These are really delicious, this is the first gluten free recipe that I created myself! They taste exactly like wheat containing gingersnap cookies. These are regulars on my Christmas cookie tray. When I first made them my family couldn't believe that they were gluten free.Plus they freeze really well!
- 1 1⁄2 cups butter
- 2 cups white sugar, plus some for rolling
- 1⁄2 cup molasses
- 2 eggs
- 1⁄2 cup tapioca flour
- 1 cup potato starch (NOT potato flour)
- 2 1⁄2 cups rice flour
- 1 1⁄2 teaspoons xanthan gum, plus
- 1⁄4 teaspoon xanthan gum
- 4 teaspoons baking soda
- 2 teaspoons cinnamon
- 1 teaspoon ginger
- 1 teaspoon clove
- In medium bowl, cream butter, sugar, molasses, and eggs.
- In large bowl combine dry ingredients;stir into butter mixture.
- Refrigerate for several hours.
- Preheat oven to 350°F.
- Scoop out dough, and shape into 1/2 inch balls.
- Roll into granulated sugar.
- Arrange at least 3 inches apart on a baking sheet. (They spread while baking).
- Bake for 5 to 8 minutes. (Baking less time will give you a chewy cookie; baking more will make them crisp).
- Cool on wire racks.
- If desired sprinkle with more granulated sugar.
This is a fabulous recipe!

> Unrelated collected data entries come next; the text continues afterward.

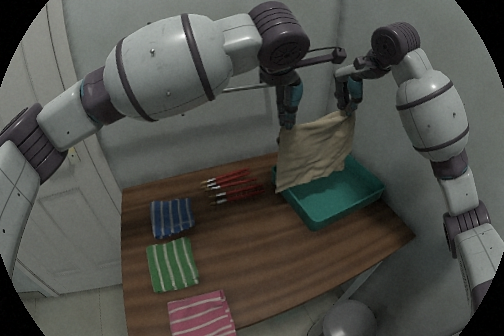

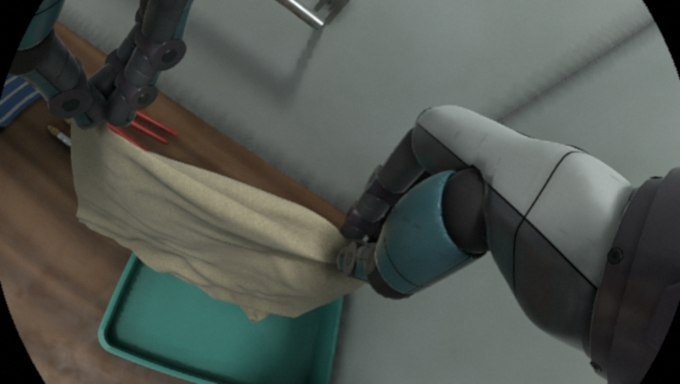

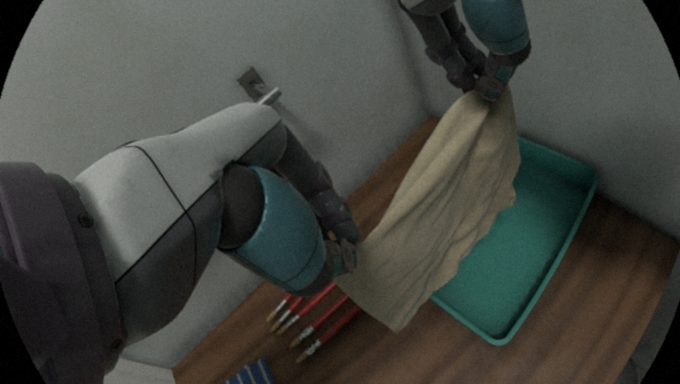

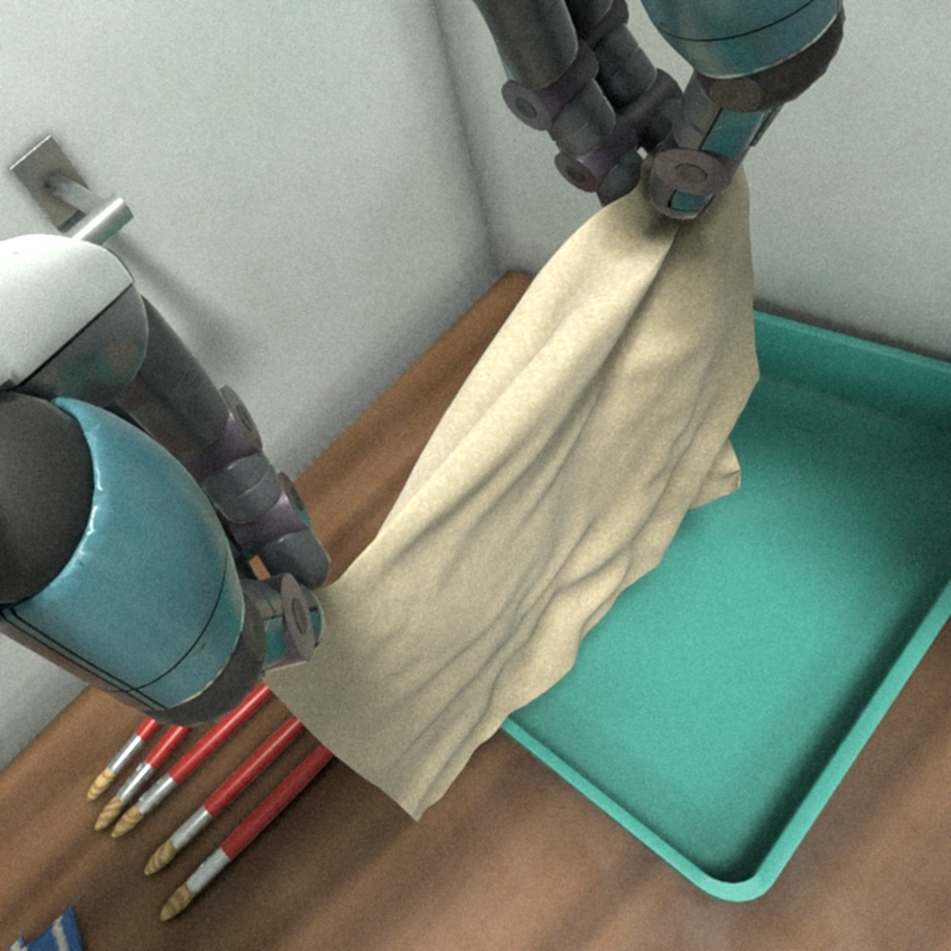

It makes a ton of dough; we actually made the cookies over several sessions because the dough would start melting after it had been out of the fridge for too long. These cookies went so wonderfully with sliced strawberries, we're thinking about converting the recipe into a sort ginger graham cracker-like crust.
The cookie tastes ok, but all I could taste was cloves no ginger. Definitely not what I wanted.
I've made these several times. I did cut the recipe in half and still had plenty of cookies for myself and to share with family. I used Thai rice flour for the rice flour, as it is ground finer. I found I didn't need to refrigerate the dough, but then my kitchen is always cool. These taste like "regular" gingersnaps, mine were thicker and chewy. Plus these freeze well.